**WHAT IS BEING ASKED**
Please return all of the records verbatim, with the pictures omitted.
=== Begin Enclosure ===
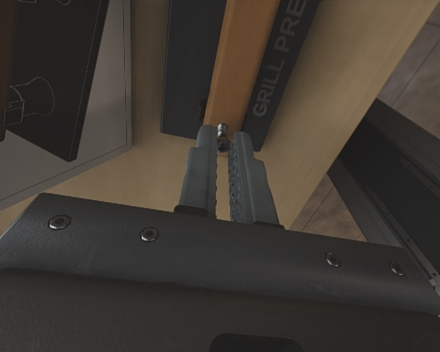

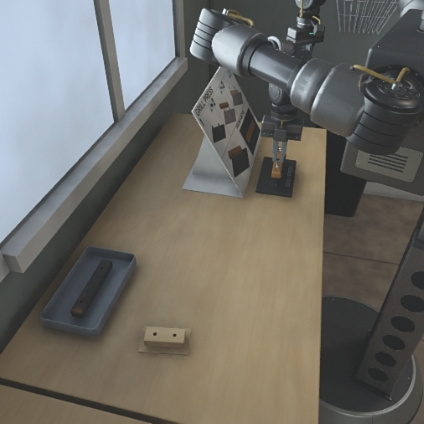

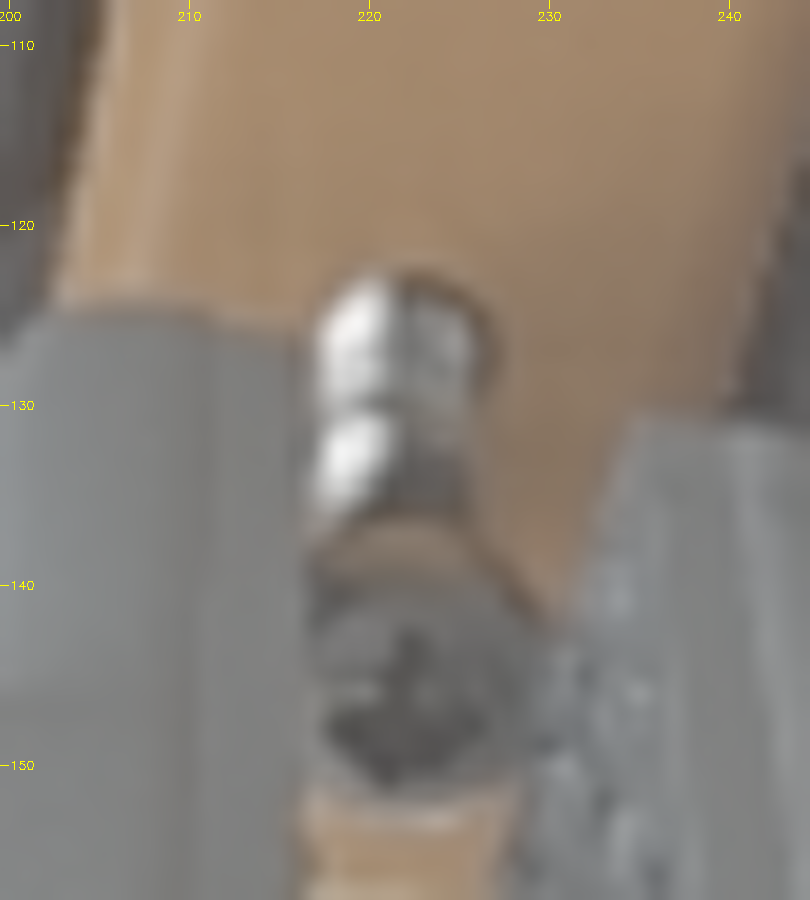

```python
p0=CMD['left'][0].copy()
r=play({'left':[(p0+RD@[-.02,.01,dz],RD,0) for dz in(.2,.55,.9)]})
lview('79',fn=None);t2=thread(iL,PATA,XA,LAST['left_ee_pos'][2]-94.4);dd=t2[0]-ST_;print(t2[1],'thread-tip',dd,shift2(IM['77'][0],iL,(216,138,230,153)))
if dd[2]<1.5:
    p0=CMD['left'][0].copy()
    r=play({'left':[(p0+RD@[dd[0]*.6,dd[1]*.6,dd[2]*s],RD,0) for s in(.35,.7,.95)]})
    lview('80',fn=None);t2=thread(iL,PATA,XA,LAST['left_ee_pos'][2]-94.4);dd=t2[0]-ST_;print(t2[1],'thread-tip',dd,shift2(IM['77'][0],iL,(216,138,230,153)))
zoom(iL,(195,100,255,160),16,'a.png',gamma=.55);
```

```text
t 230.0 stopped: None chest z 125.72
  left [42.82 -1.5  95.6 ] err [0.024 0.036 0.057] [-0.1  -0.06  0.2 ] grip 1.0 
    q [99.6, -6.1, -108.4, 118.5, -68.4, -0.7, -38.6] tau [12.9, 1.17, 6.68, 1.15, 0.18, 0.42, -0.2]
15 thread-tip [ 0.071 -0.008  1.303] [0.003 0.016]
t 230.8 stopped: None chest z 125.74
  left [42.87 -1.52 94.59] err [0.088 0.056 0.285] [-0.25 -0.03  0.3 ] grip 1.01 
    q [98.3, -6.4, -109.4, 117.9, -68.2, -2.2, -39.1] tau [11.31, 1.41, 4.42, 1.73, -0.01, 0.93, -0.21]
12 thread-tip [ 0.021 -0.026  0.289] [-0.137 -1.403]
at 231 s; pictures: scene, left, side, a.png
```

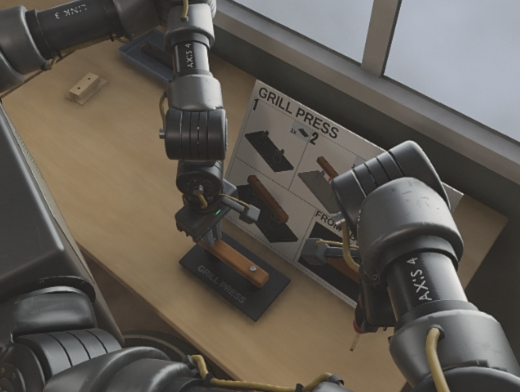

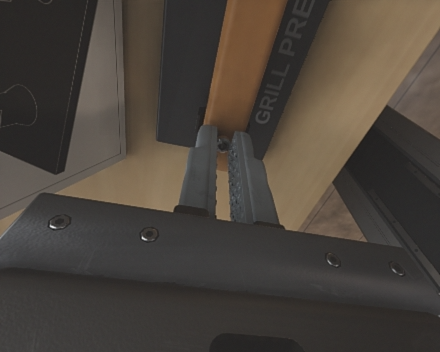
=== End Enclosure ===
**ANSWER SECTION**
```python
p0=CMD['left'][0].copy()
r=play({'left':[(p0+RD@[-.02,.01,dz],RD,0) for dz in(.2,.55,.9)]})
lview('79',fn=None);t2=thread(iL,PATA,XA,LAST['left_ee_pos'][2]-94.4);dd=t2[0]-ST_;print(t2[1],'thread-tip',dd,shift2(IM['77'][0],iL,(216,138,230,153)))
if dd[2]<1.5:
    p0=CMD['left'][0].copy()
    r=play({'left':[(p0+RD@[dd[0]*.6,dd[1]*.6,dd[2]*s],RD,0) for s in(.35,.7,.95)]})
    lview('80',fn=None);t2=thread(iL,PATA,XA,LAST['left_ee_pos'][2]-94.4);dd=t2[0]-ST_;print(t2[1],'thread-tip',dd,shift2(IM['77'][0],iL,(216,138,230,153)))
zoom(iL,(195,100,255,160),16,'a.png',gamma=.55);
```

```text
t 230.0 stopped: None chest z 125.72
  left [42.82 -1.5  95.6 ] err [0.024 0.036 0.057] [-0.1  -0.06  0.2 ] grip 1.0 
    q [99.6, -6.1, -108.4, 118.5, -68.4, -0.7, -38.6] tau [12.9, 1.17, 6.68, 1.15, 0.18, 0.42, -0.2]
15 thread-tip [ 0.071 -0.008  1.303] [0.003 0.016]
t 230.8 stopped: None chest z 125.74
  left [42.87 -1.52 94.59] err [0.088 0.056 0.285] [-0.25 -0.03  0.3 ] grip 1.01 
    q [98.3, -6.4, -109.4, 117.9, -68.2, -2.2, -39.1] tau [11.31, 1.41, 4.42, 1.73, -0.01, 0.93, -0.21]
12 thread-tip [ 0.021 -0.026  0.289] [-0.137 -1.403]
at 231 s; pictures: scene, left, side, a.png
```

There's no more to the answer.